Spectral Analysis for Class Discovery and Classification (SPACC) (version
2.0)
We proposed SPACC, a classifier that can perform both class discovery and
classification. The algorithm is implemented in Matlab 7, with a Graphic
User Interface on top of it, designed and written by Peng Qiu.
Our motivation is as follows. In the literature, the existing classification
methods can be mainly divided into two categories, unsupervised and supervised
methods. In unsupervised methods, samples are grouped into clusters or tree
structures, where the class label information does not affect the clustering
process. Since the class label is not used, unsupervised method has the
potential to discover subclasses that are beyond the known class label
information. However, there is lack of systematic way to interpret the agreement
and disagreement between unsupervised clusters and known class labels. On the
other hand, for supervised methods, the aim is to find the boundary that best
separates different classes, where the class labels play an important role.
Since the total number of classes is defined by the class labels, supervised
classifiers are not able to pick up possible data substructures within each
known class. In supervised methods, another issue is the robustness, the
adversary effect of data outliers and mislabeled samples needs to be carefully
handled. The limitations of unsupervised and supervised methods motivated us to
propose a novel classification method, which utilizes the class label
information to a less important role so as to perform class discovery and
classification simultaneously.
A manuscript of this work has been published:
Peng Qiu, and Sylvia K. Plevritis, "Simultaneous Class Discovery and Classification of Microarray Data using Spectral Analysis", Journal of Computational Biology, 16(7):935-944, 2009.
Installation instructions
This package requires Matlab 7. In order to give users maximum freedom of
manipulating this software, the raw .m files are provided.

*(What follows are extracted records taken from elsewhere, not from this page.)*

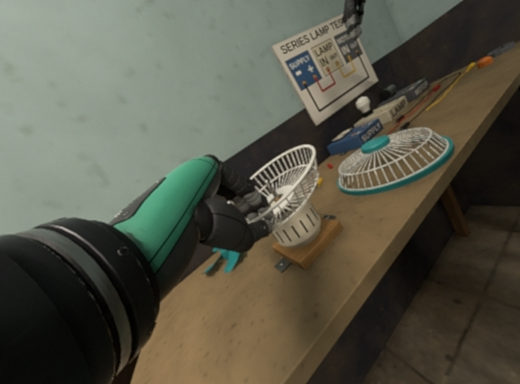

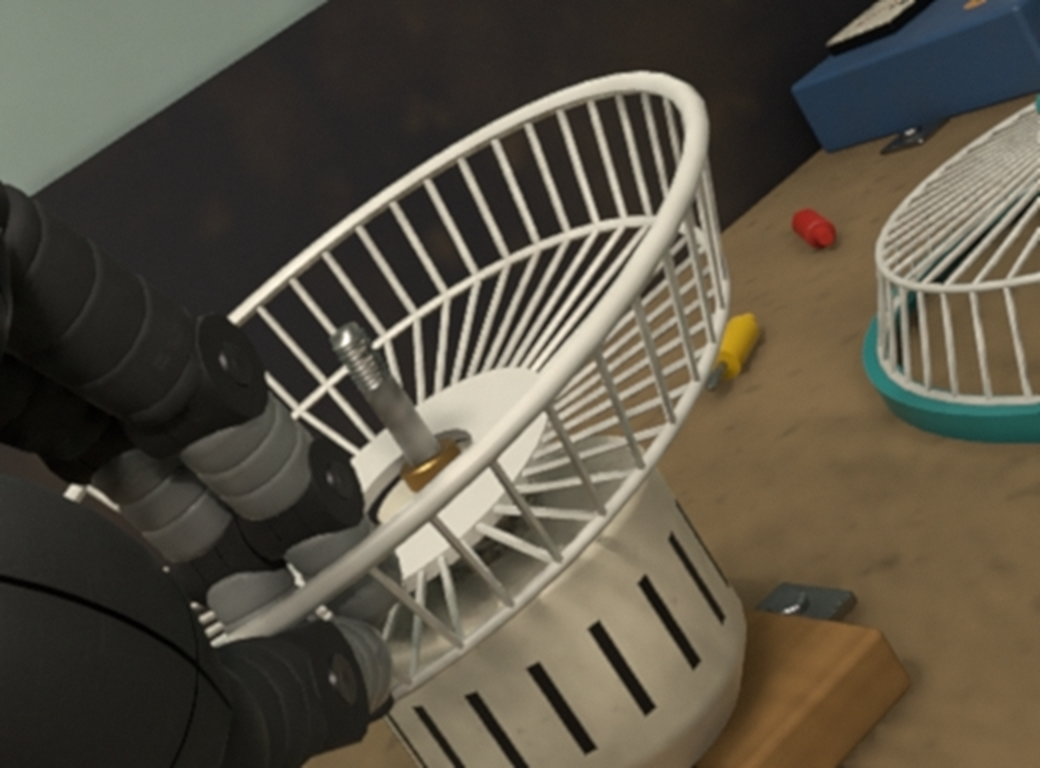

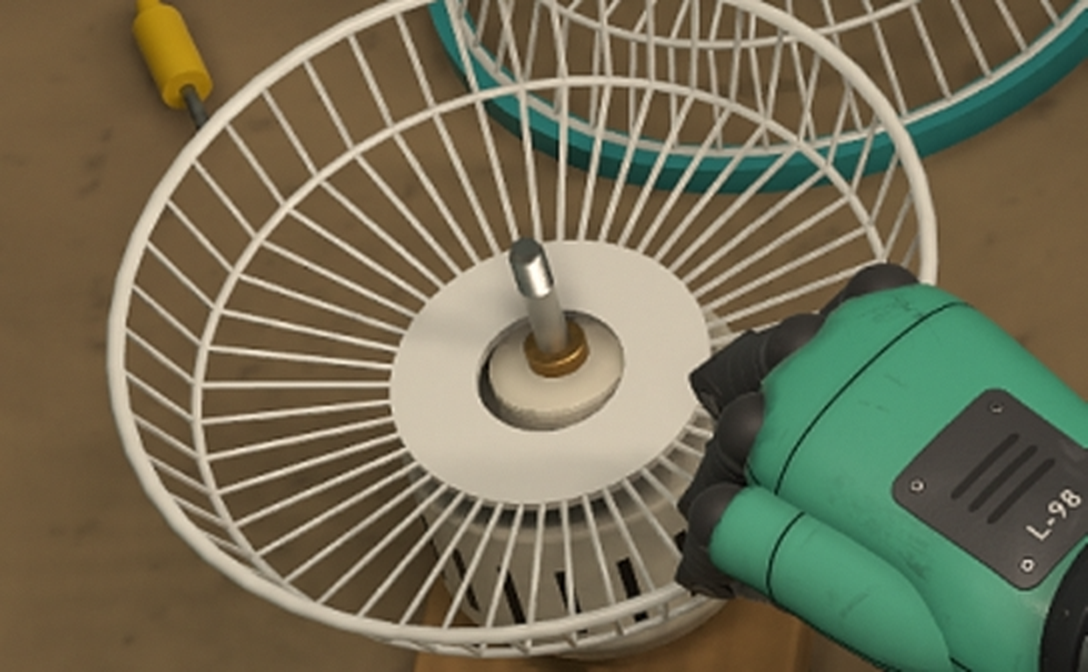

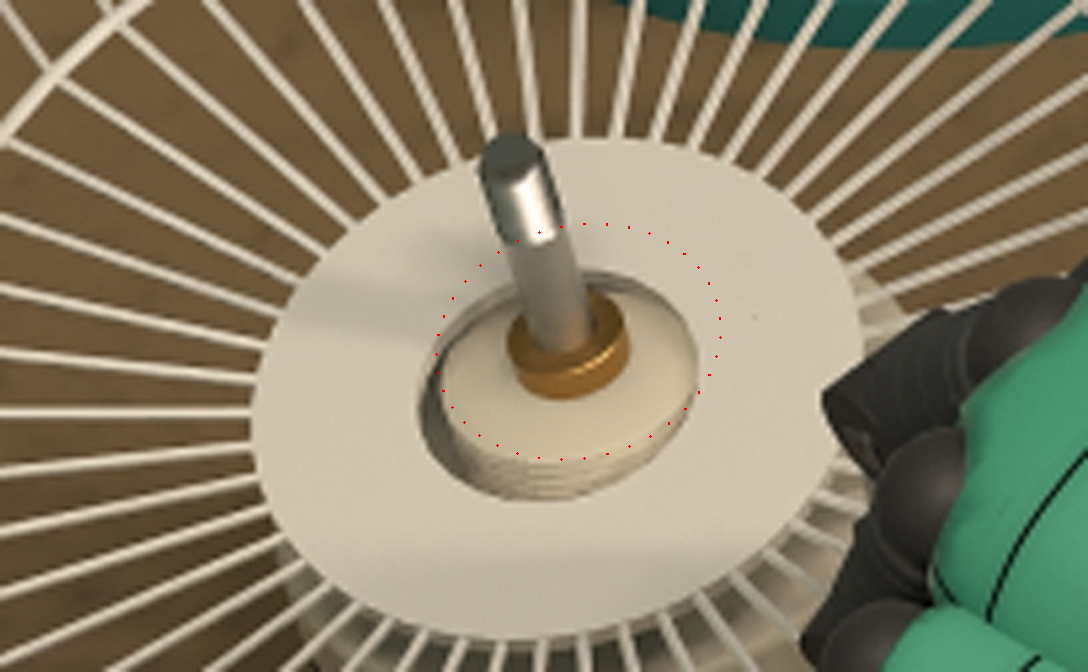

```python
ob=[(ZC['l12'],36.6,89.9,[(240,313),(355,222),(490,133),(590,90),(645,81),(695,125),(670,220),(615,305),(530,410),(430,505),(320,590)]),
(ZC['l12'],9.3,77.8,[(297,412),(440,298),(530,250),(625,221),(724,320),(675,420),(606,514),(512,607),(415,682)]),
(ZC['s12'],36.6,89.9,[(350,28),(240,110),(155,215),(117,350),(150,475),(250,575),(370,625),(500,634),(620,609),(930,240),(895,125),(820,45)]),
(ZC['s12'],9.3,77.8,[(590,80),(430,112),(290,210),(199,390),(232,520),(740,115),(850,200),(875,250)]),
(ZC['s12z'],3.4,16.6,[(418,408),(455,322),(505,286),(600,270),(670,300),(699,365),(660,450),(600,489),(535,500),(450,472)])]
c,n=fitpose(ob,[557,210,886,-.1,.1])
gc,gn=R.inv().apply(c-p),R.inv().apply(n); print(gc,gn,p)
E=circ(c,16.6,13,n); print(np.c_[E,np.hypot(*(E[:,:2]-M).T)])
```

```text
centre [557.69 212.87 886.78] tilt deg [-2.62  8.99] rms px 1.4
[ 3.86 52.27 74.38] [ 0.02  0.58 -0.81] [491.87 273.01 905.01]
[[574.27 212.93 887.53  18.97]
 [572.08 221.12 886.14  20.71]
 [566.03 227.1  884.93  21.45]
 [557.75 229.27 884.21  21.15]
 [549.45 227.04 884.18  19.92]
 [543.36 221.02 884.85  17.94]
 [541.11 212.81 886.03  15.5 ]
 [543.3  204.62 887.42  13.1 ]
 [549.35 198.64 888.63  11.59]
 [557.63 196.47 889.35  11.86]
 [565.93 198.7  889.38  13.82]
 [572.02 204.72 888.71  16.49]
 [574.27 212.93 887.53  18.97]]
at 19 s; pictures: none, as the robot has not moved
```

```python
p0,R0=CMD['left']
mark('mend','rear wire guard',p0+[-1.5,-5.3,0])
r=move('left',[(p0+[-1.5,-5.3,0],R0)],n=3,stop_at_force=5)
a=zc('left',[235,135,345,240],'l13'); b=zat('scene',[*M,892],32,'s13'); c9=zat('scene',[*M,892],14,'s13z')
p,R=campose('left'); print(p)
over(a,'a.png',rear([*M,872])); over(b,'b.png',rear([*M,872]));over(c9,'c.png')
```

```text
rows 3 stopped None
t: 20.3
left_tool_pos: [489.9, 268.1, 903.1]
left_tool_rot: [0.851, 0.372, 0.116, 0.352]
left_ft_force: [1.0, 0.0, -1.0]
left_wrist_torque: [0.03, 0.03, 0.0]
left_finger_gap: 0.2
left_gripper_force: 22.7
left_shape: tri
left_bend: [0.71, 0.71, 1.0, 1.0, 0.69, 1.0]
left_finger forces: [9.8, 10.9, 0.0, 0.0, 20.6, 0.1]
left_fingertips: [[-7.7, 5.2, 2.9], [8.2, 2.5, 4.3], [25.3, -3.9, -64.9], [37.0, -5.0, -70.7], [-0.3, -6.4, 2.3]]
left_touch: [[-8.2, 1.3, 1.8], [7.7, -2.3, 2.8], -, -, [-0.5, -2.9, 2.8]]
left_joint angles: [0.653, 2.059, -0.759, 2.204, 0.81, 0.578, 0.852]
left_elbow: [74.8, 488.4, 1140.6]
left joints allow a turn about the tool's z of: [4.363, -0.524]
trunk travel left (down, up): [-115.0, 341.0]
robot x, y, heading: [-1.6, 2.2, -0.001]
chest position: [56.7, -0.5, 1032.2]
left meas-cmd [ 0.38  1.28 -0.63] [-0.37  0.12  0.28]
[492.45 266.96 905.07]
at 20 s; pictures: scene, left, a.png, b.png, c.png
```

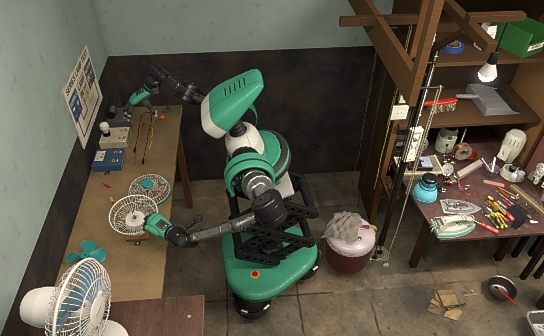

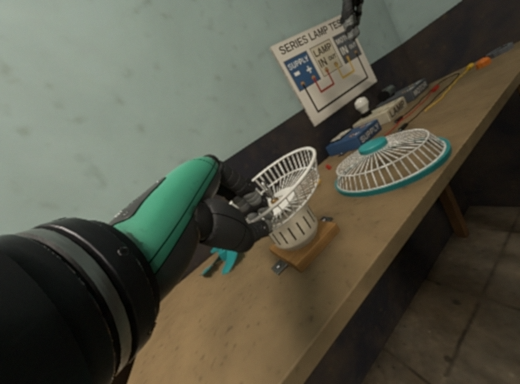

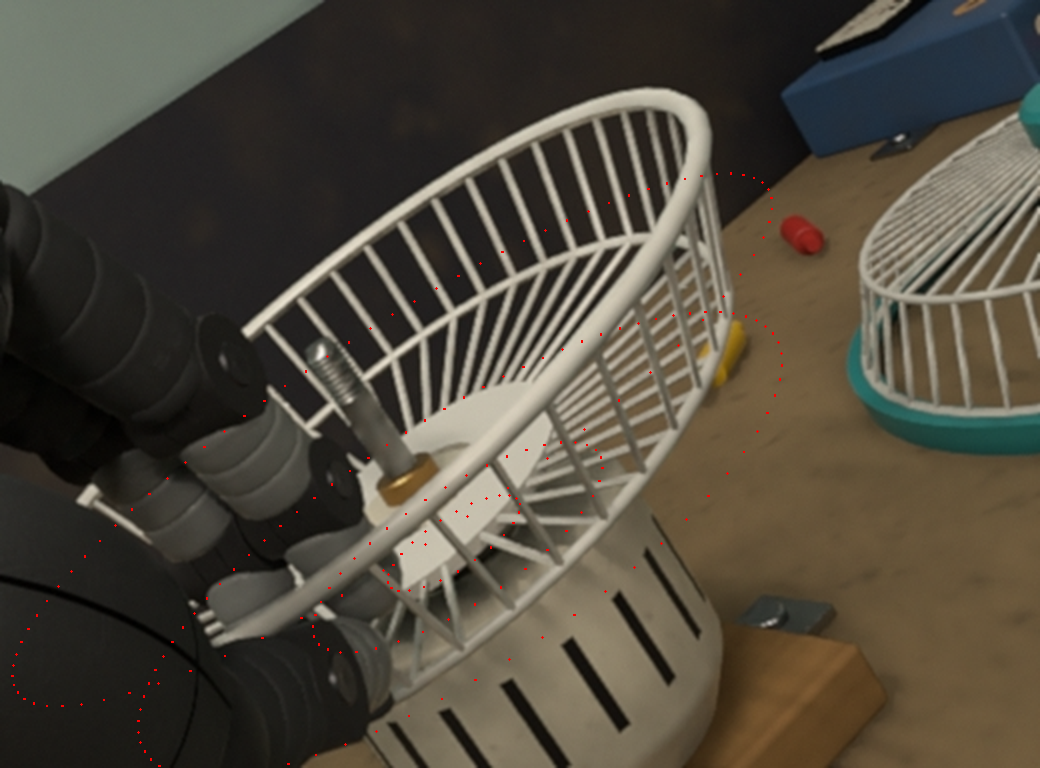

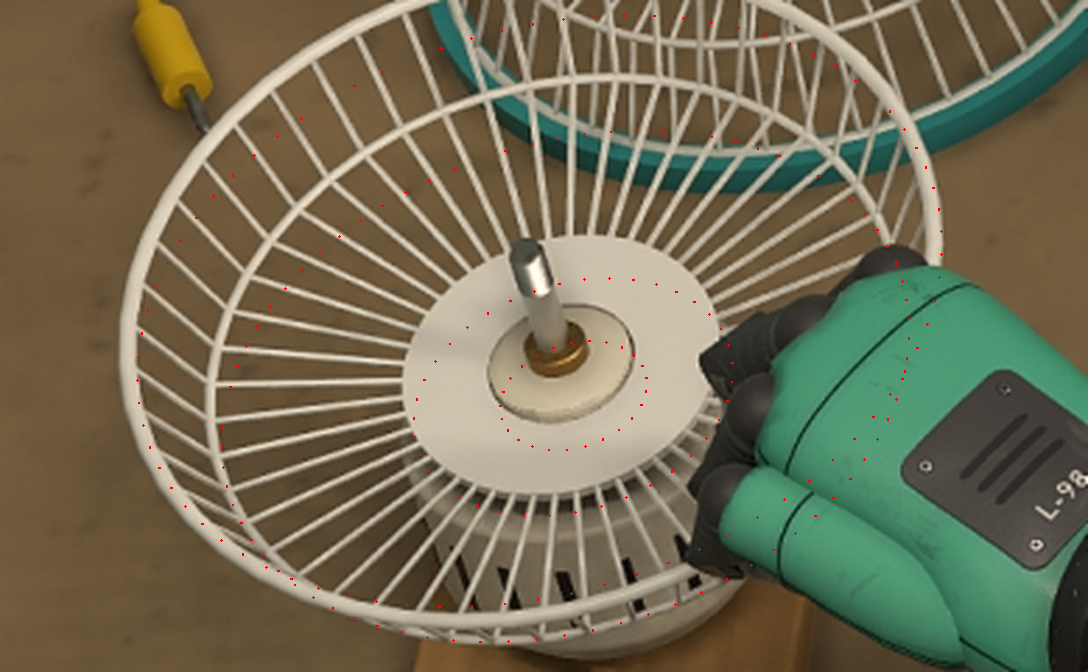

The input file is a .mat file which has the following variables:
training_samples : each column is
one sample, each row is one feature
training_labels : class label
of each training sample training_samples_names : cell array of
the names of each training sample (optional)
testing_samples : each column
is one sample, each row is one feature
testing_labels : vector,
class label of each testing sample testing_samples_names
: cell array of the names of each testing sample (optional)
There are a few example input files included in the zip package.
Note: (1) This software does not perform feature selection. The
user needs to select relevant features when preparing the input
file. (2) Theoretically, this algorithm can handle infinite number
of features, as long as they are relevant. (3) If the numerical
range of the input data is too large, errors may occur, that error can be
avoided by normalization (reducing the numerical range of the input data).
(2) Browse and Load input file
In step 1 (top-left panel), if the input file is successfully loaded, the
number of samples in each class for the training set and testing set will be
displayed.
Each training and testing sample will be assigned an index that is defined
by the software. This information is shown in the message box at the bottom.
(3) Display training data
In step 2 (top-right panel), click "show training samples" button. The
training samples will be displayed in the left plot. Each training sample is
one marker in the plot, the class labels are reflected by the shape of the
markers. The proposed algorithm is applied to the training
samples, with results displayed in the right plot. The red polygons show the
convex hulls of each resulting clusters. It
is possible that one resulting cluster contains only one sample. Such cases
will not be indicated by red polygons.
The two plots are both PCA-plots, drawn using principal component analysis
(PCA). The horizontal and vertical axes are the coefficients of (by default)
the first two principal components. The users can choose other principal
components by modifying the two EditBoxes to the left of the button.
The left plot in step 2 is interactive. User can delete/undelete training
samples by clicking in the figure.
NOTE: although the samples are displayed using PCA, the
algorithm is based on all the features provided by the input
file.
NOTE: One very important component of the algorithm is how
to define the Laplacian matrix based on the input data, because the Laplacian
matrix is the basis for the iterative partitioning. The Laplacian matrix is
defined in the file "calculate_dist_la_matrix.m", users can modify this file
to define the Laplacian matrix in their own way.
(4) Display training and testing data
The plot in step 3 displays both training and testing data in a PCA-plot.
The purpose is for users to have a general picture.
(5) Classification
In step 4, by clicking the "classification" button,
classification is performed on the testing set.
In step 5, the plot shows the classification one testing sample (the red
marker). The shape of the red marker indicates the true label of the testing
sample. The blue polygon shows: the classification decision is made based on
the majority vote of which training samples.
Using the EditBox and buttons above the plot, users can navigate through
all testing samples.
List of incorrectly classified testing samples is shown in the list box.
By clicking in the list box, instances of incorrect classification will be
shown in the right plot.
(6) Output
In step 4, the "output results" will generate an output file named
"tmp_result_file.mat". The output file contains sample index (defined by the
software), sample name, and classification results.
In "tmp_result_file.mat", classification results of training sample is
"training_#". The number indicates the results of the training samples (the
red polygons in step 2). "-1" means outlier. The classification results of
testing samples is "correct", "incorrect".